Est-ce à dire que l’article 1112-1 rend obsolètes les dispositions particulières qui, avant la réforme de 2016, avaient déjà consacré l’obligation d’information ?

Tel serait le cas si l’objet de l’obligation d’information ou ses modalités d’exécution étaient similaires d’un texte à l’autre. Toutefois, il n’en est rien.

L’obligation d’information est envisagée différemment selon le domaine dans lequel elle a vocation à s’imposer aux agents.

Aussi, l’article 1112-1 du Code n’est nullement dépourvu de toute utilité. Il a vocation à s’appliquer à défaut de texte spécial prévoyant une obligation d’information.

III) Objet de l’obligation d’information

A) Principe : toute information déterminante du consentement

L’article 1112-1 du Code civil prévoit que le débiteur de l’obligation d’information doit informer son cocontractant de toute information dont l’importance est déterminante pour le consentement de ce dernier.

Que doit-on entendre par « importance déterminante de l’information » ?

L’alinéa 3 de l’article 1112-1 du Code civil précise que « ont une importance déterminante les informations qui ont un lien direct et nécessaire avec le contenu du contrat ou la qualité des parties. »

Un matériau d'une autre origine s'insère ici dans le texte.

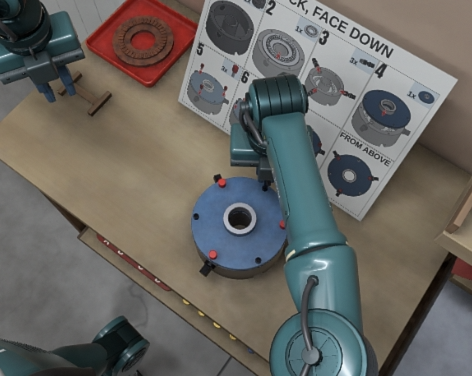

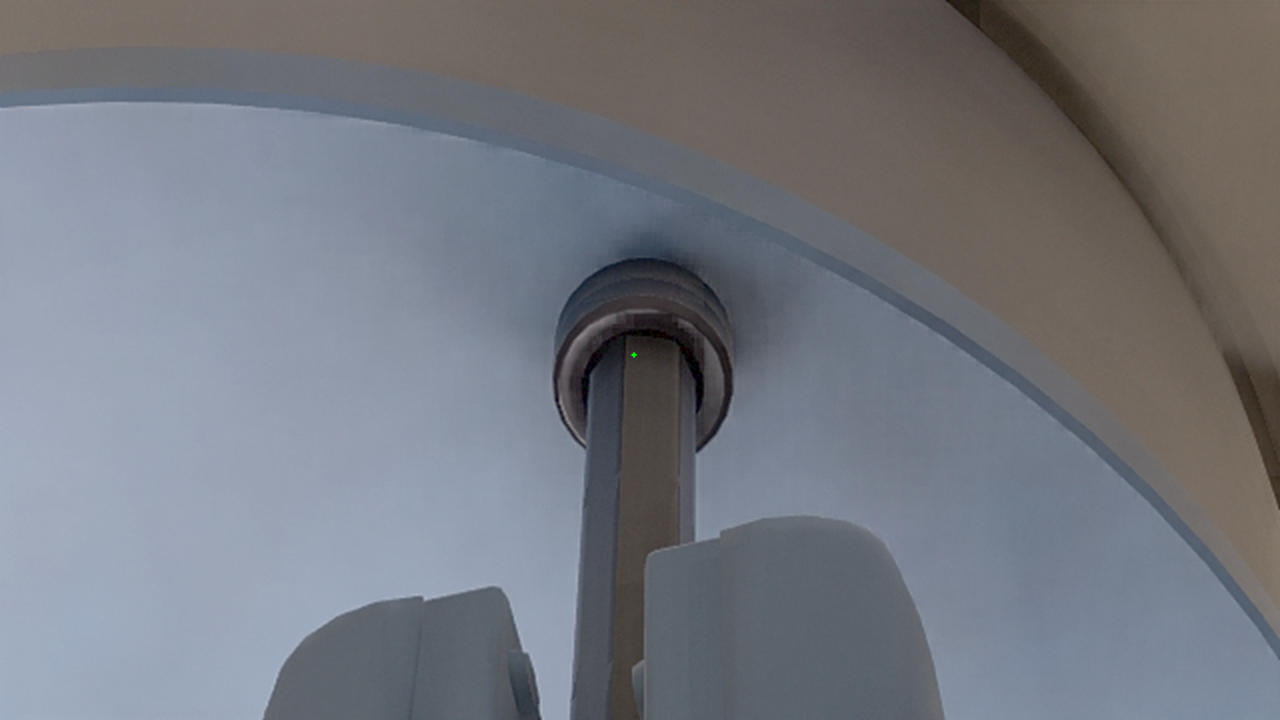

Il ne peut donc s’agir que des informations pertinentes, soit celles qui ont un rapport avec l’objet ou la cause des obligations nées du contrat ou encore la qualité des cocontractants.

L’information communiquée doit, en d’autres termes, permettre au cocontractant de s’engager en toute connaissance de cause, soit de mesurer la portée de son engagement.

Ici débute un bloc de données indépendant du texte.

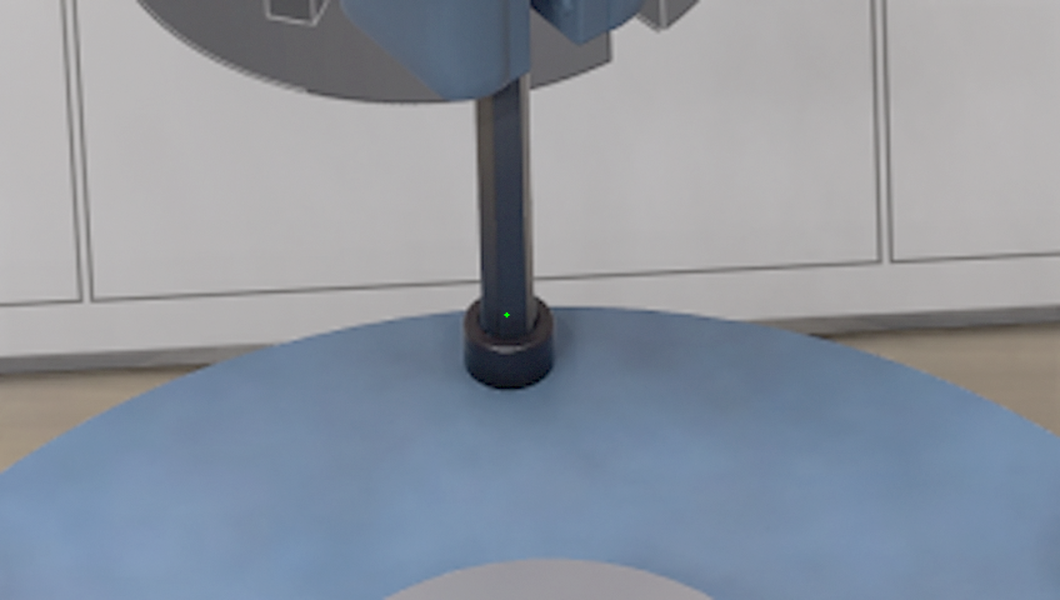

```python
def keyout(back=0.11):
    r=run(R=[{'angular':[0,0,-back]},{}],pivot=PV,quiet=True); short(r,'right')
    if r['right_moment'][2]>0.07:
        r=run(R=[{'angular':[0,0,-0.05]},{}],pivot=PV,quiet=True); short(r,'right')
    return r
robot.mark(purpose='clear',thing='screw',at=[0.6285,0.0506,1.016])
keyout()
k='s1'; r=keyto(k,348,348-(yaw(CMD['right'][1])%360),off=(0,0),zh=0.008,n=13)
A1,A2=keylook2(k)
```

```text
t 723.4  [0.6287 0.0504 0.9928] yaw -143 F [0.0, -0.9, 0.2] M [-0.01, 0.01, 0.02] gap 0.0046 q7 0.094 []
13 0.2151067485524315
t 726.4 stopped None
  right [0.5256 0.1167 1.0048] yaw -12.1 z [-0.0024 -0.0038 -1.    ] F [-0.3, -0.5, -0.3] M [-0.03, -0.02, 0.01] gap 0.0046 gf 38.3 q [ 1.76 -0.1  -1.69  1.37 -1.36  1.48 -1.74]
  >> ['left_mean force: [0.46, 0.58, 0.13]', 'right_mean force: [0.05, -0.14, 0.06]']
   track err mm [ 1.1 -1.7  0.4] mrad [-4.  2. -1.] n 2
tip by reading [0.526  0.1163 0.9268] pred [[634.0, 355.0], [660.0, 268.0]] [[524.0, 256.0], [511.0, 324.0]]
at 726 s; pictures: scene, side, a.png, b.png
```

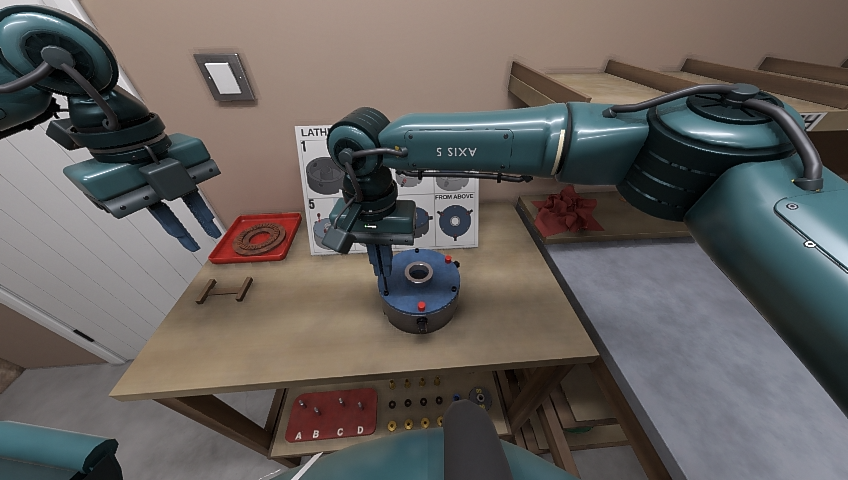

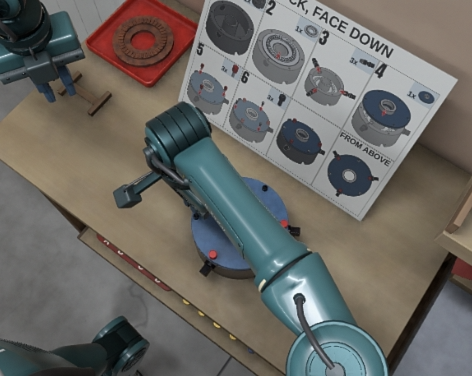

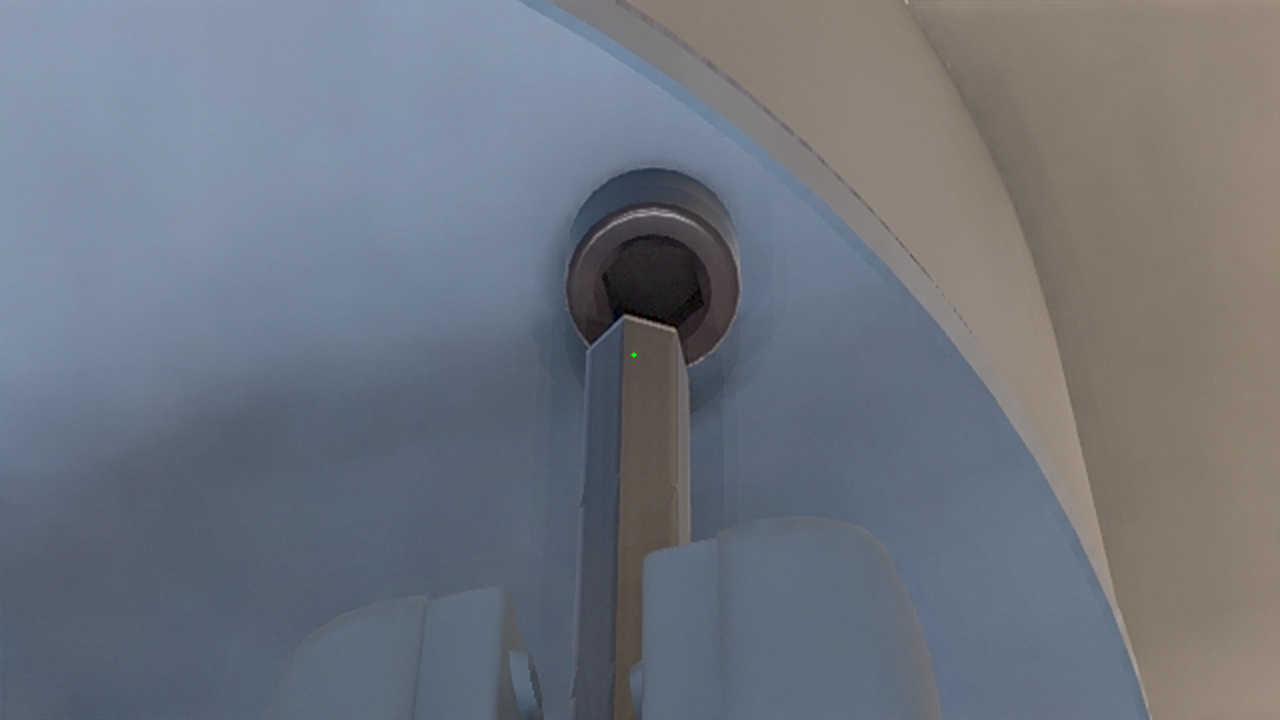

Aussi, l’obligation d’information garantit-elle l’expression d’un consentement libre et éclairé.

B) Exceptions

Bien que l’article 1112-1 al. 1 commande à tout contractant de communiquer à l’autre partie toutes les informations susceptibles d’être déterminantes de son consentement, cette règle n’en demeure pas moins assortie d’une exception : l’information portant sur la valeur de la prestation

L’alinéa 2 de l’article 1112-1 du Code de commerce prévoit, en effet, que l’obligation d’information ne saurait porter sur l’estimation de la valeur de la prestation.

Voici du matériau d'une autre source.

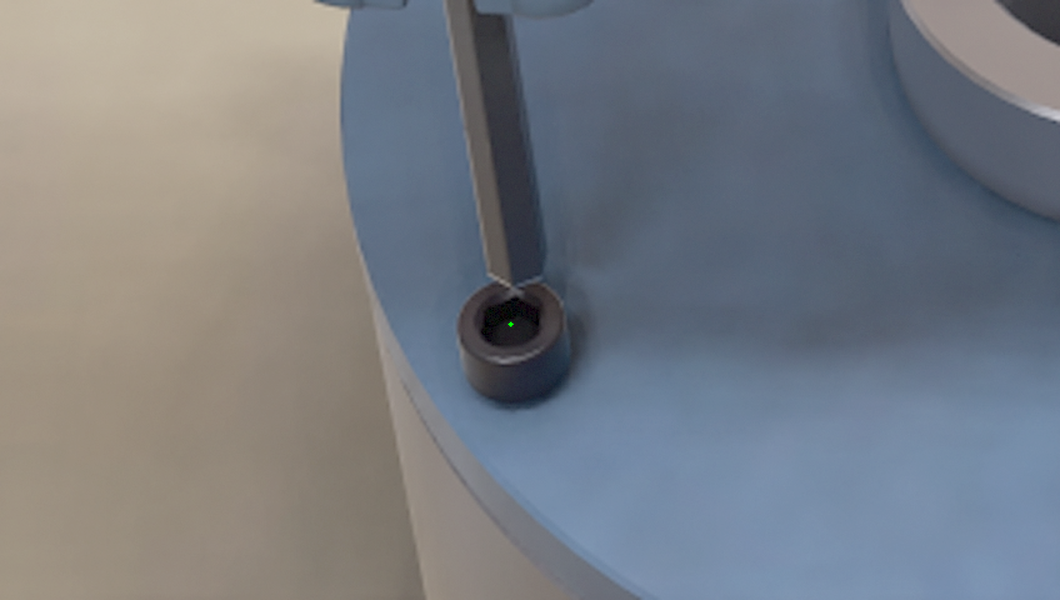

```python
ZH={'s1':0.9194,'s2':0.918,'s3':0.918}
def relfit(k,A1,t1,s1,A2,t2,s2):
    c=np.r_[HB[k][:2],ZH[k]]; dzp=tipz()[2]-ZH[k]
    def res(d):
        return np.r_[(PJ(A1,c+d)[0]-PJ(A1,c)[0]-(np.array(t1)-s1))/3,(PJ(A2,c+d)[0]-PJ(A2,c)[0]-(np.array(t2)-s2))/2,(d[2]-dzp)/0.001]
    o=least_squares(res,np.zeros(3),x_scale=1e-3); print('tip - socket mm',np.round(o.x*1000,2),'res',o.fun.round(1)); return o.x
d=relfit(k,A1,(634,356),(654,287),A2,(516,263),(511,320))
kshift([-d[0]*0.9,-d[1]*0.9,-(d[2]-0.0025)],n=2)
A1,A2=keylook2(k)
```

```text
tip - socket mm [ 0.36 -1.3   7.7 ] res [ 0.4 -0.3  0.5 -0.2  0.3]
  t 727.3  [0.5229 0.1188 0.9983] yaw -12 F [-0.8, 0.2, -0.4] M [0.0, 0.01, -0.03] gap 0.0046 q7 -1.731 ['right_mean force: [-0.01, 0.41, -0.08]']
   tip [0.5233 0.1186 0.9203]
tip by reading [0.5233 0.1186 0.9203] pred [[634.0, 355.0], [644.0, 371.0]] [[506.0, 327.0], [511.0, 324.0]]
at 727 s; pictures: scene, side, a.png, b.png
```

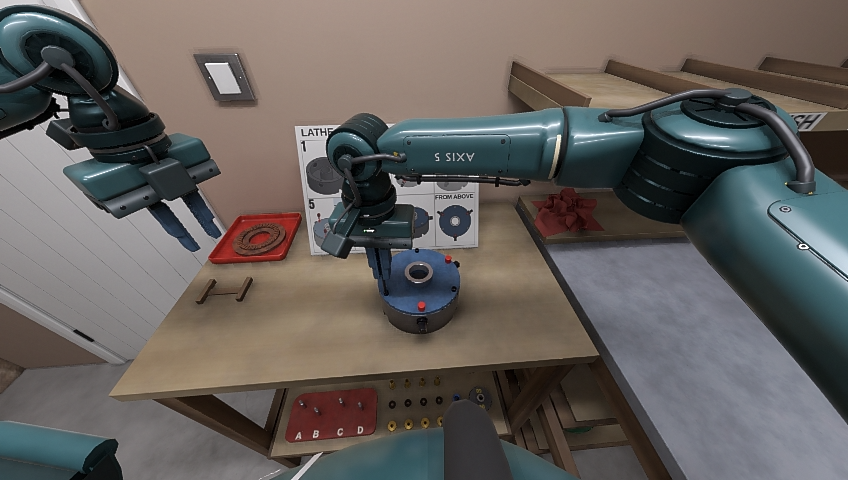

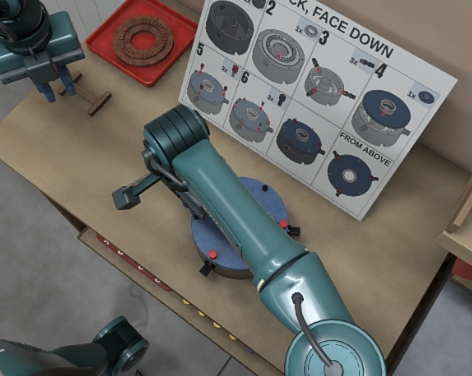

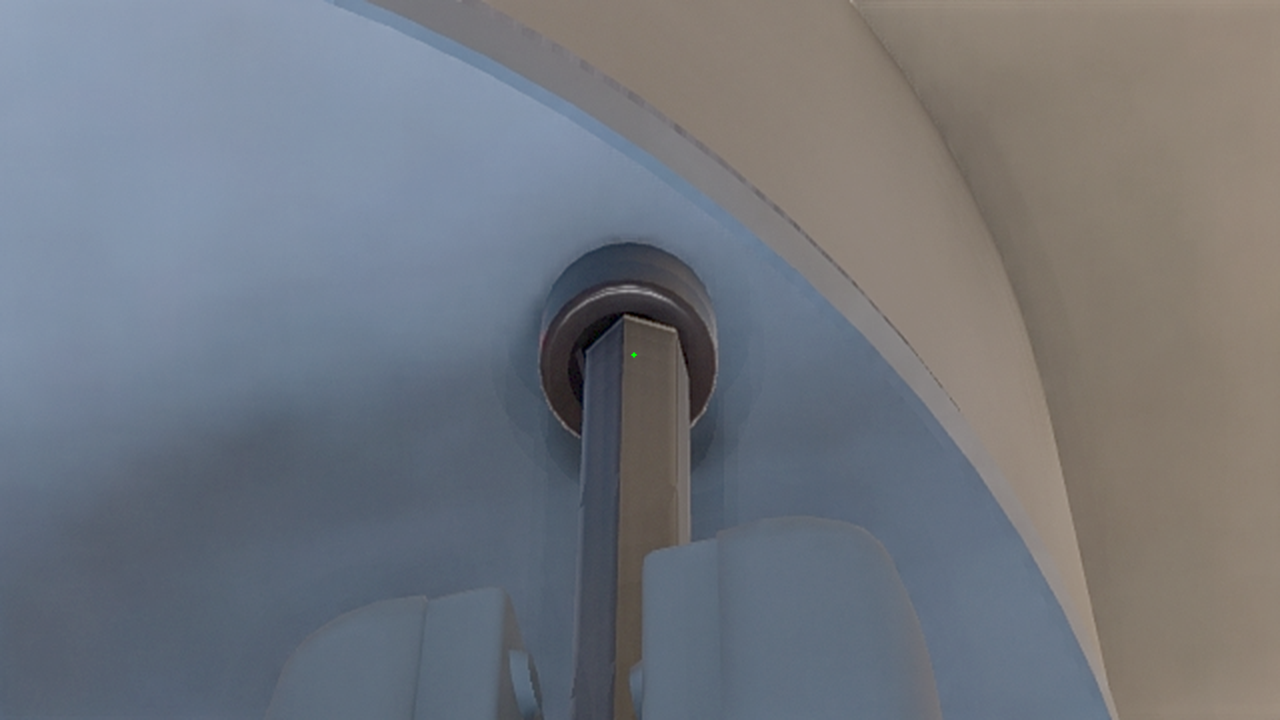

Cela signifie que le débiteur de l’obligation d’information n’est jamais tenu de révéler à son cocontractant la véritable valeur du bien, objet du contrat, quand bien même il s’agirait là d’une information dont l’importance est déterminante de son consentement.

La formulation de cette précision appelle plusieurs observations :

==>Consécration de la solution retenue dans l’arrêt Baldus

En précisant à l’alinéa 2 de l’article 1112-1 du Code civil que le devoir d’information « ne porte pas sur l’estimation de la valeur de la prestation. » le législateur a voulu consacrer la position retenue par la Cour de cassation dans le célèbre arrêt Baldus du 3 mai 2000 (Cass. 1ère civ. 3 mai 2000, n°98-11.381).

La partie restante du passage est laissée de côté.